Tired of watching outsiders exploit the continent’s resources for processing and profits, African leaders vouched for industrial development closer to home that would prove beneficial to their economies.
Kenyan President William Ruto called for fairer treatment by financial institutions, the delivery of rich countries’ long promised 100 billion dollars in climate financing for developing nations and a global tax on fossil fuels, at the first Africa Climate Summit this week in Nairobi.
However, finding a common position among the AU’s member states, vacillating between economic potency of Nigeria and Ethiopia and economic depravity of other nations, can pose as a potential challenge- while the AU tackles with its response to coups and other crises.
Moreover, the body’s rotating chairmanship, which changes annually also hinders consistency but Africa “will need to speak with one voice if it hopes to influence G20 decision-making,” wrote Ibrahim Assane Mayaki, a former prime minister of Niger, and Daouda Sembene, a former executive director of the International Monetary Fund, in Project Syndicate this year.
And African leaders have rightfully shown their willingness to take collective action- as seen during the Covid-19 pandemic, when they united to criticise the stacking up of vaccines by rich countries. They also came together to then pursue bulk purchases of supplies for the continent.
Africa now holds high stakes as a G20 member and its demands cannot be wilfully ignored anymore.
Impact on Africa
The AU comprising of 55 member states, have long pushed for significant roles in the global bodies, including the United Nations Security Council. They are also driving for reforms to be made in the global financing system which forces African countries to pay more than others to borrow, further deepening their debt.

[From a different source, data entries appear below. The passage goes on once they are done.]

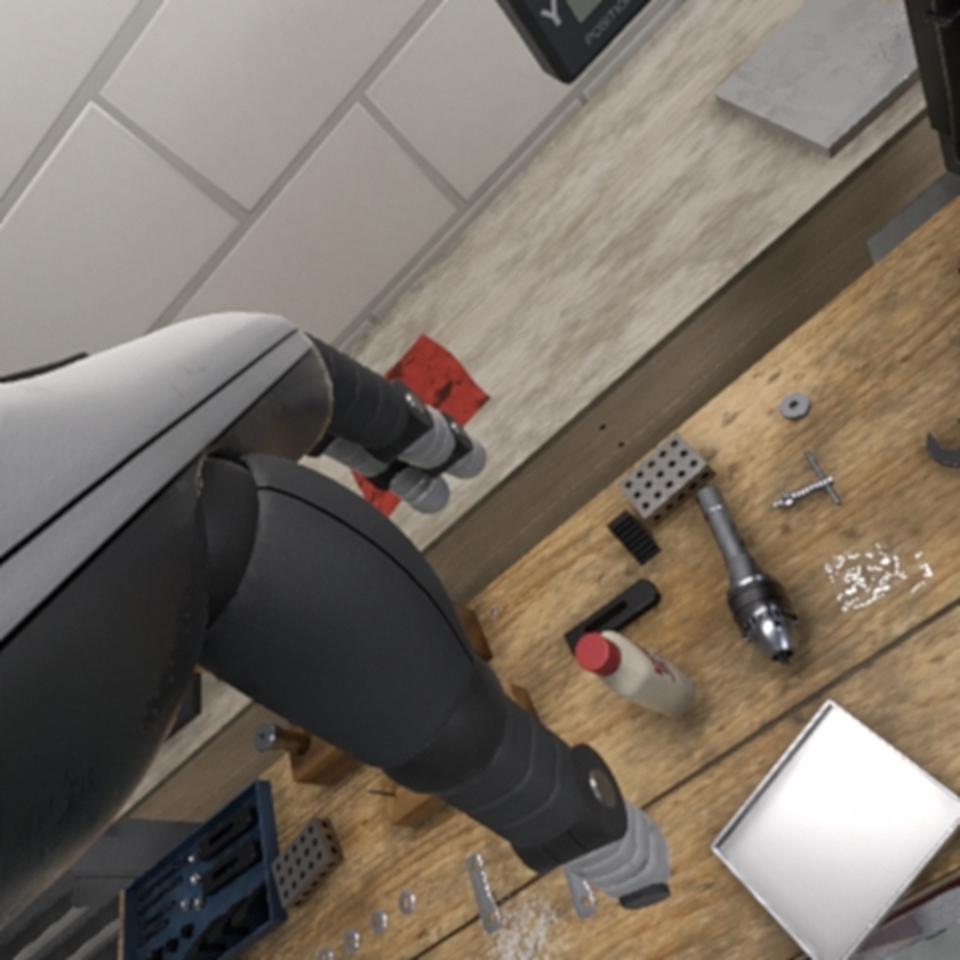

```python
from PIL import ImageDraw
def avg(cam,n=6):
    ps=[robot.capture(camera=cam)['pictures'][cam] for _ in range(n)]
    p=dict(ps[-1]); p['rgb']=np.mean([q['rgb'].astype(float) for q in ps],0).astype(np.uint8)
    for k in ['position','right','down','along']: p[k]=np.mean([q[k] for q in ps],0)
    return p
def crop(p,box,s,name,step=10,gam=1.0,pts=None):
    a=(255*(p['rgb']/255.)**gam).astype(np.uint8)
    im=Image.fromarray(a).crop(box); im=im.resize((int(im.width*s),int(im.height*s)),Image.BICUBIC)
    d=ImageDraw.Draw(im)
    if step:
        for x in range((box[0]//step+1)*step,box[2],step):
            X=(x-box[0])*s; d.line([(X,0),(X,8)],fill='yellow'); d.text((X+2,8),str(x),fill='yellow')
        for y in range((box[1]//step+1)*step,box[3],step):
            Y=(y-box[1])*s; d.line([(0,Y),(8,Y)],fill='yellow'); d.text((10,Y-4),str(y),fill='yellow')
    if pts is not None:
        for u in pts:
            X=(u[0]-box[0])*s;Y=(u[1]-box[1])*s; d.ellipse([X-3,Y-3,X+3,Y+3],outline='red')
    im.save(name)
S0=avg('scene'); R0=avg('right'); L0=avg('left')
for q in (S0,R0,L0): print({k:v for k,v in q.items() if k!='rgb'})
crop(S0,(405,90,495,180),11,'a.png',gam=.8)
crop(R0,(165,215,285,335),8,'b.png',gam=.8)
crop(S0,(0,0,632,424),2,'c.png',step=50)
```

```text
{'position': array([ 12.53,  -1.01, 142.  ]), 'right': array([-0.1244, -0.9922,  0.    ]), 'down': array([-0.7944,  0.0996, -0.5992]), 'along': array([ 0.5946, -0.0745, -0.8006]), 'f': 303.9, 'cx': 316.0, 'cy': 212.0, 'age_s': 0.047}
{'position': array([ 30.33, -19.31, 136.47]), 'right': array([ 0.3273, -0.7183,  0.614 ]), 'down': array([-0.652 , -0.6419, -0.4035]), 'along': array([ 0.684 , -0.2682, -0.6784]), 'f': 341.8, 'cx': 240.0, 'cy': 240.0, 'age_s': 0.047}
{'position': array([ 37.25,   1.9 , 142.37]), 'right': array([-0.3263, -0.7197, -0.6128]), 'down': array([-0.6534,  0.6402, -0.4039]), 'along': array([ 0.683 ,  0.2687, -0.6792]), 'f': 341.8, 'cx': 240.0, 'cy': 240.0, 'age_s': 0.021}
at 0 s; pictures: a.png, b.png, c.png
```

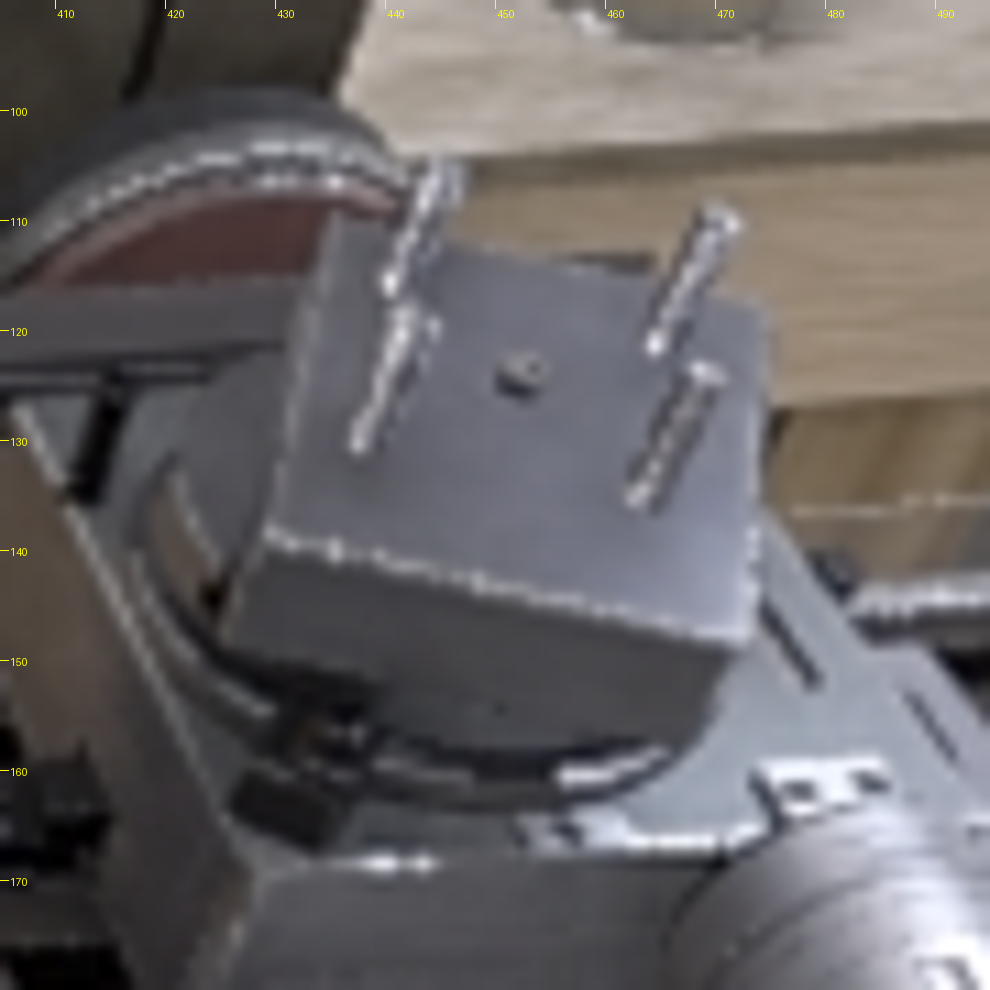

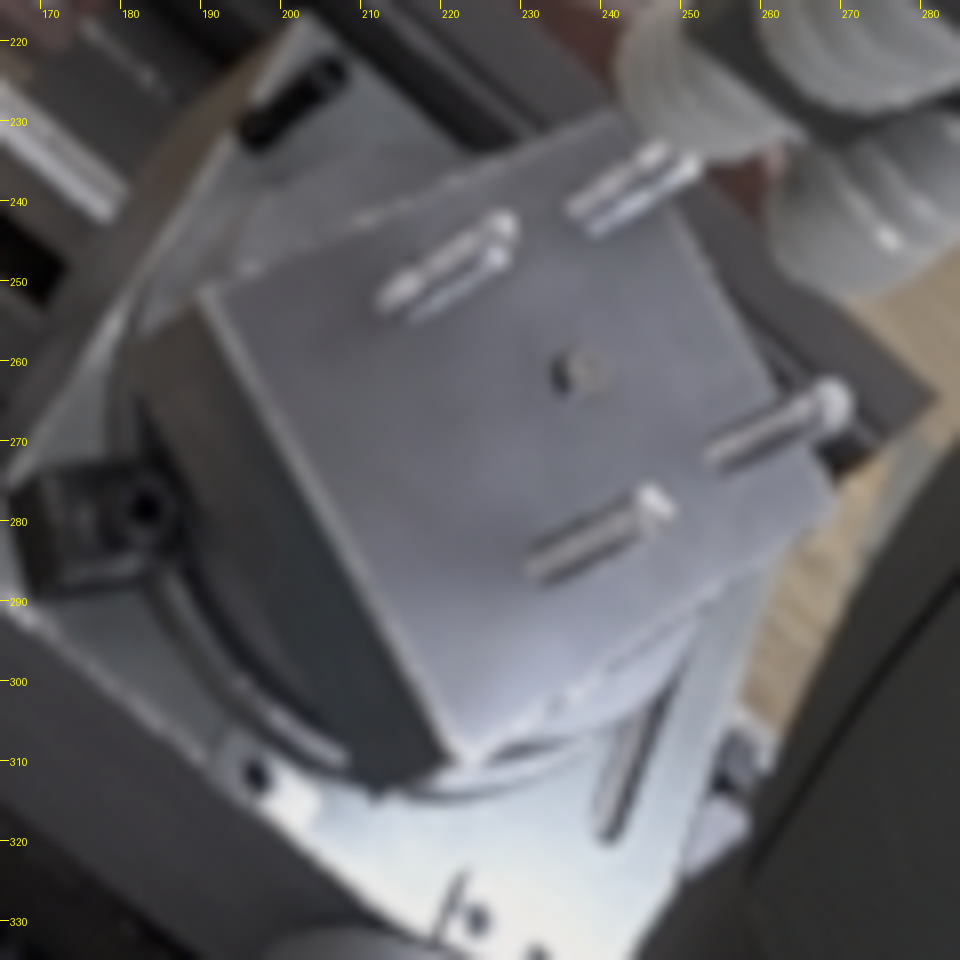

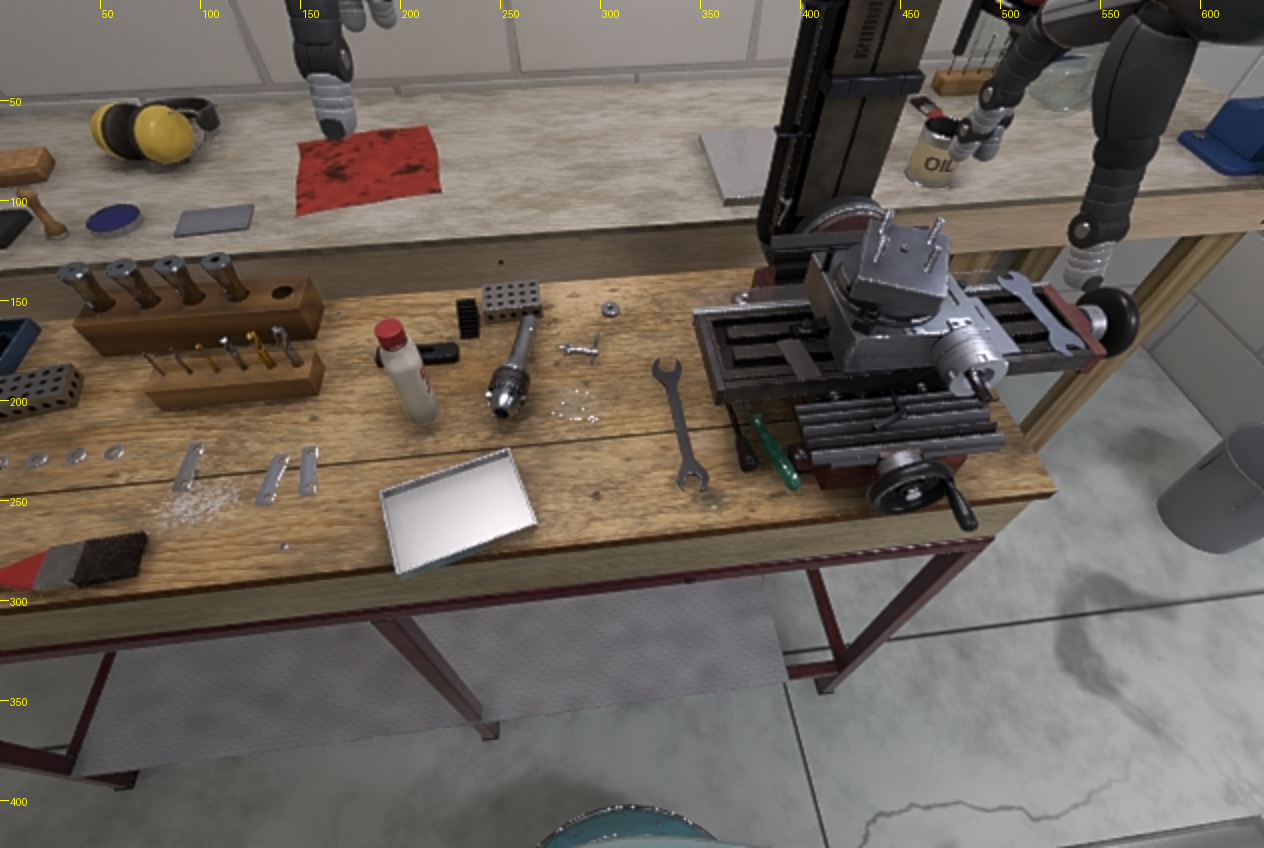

Africa is rising as a site of interest and potential among the new generation of global powers, beyond the US and former European colonisers. China remains Africa’s largest trading partners and also one of its largest lenders. Russia is the country’s leading arms provider. Gulf nations have become the continent’s biggest investors. Turkey’s largest overseas military base and embassy is stationed in Somalia, while Israel and Iran increase their outreach in search of partners.
Permanent G20 membership signals the rise of a continent- otherwise framed as a victim of war, extremism, hunger and disaster. The membership will recognise the continent with a young population of 1.3 billion, set to double by 2050 and make up a quarter of the planet’s people, as a global power.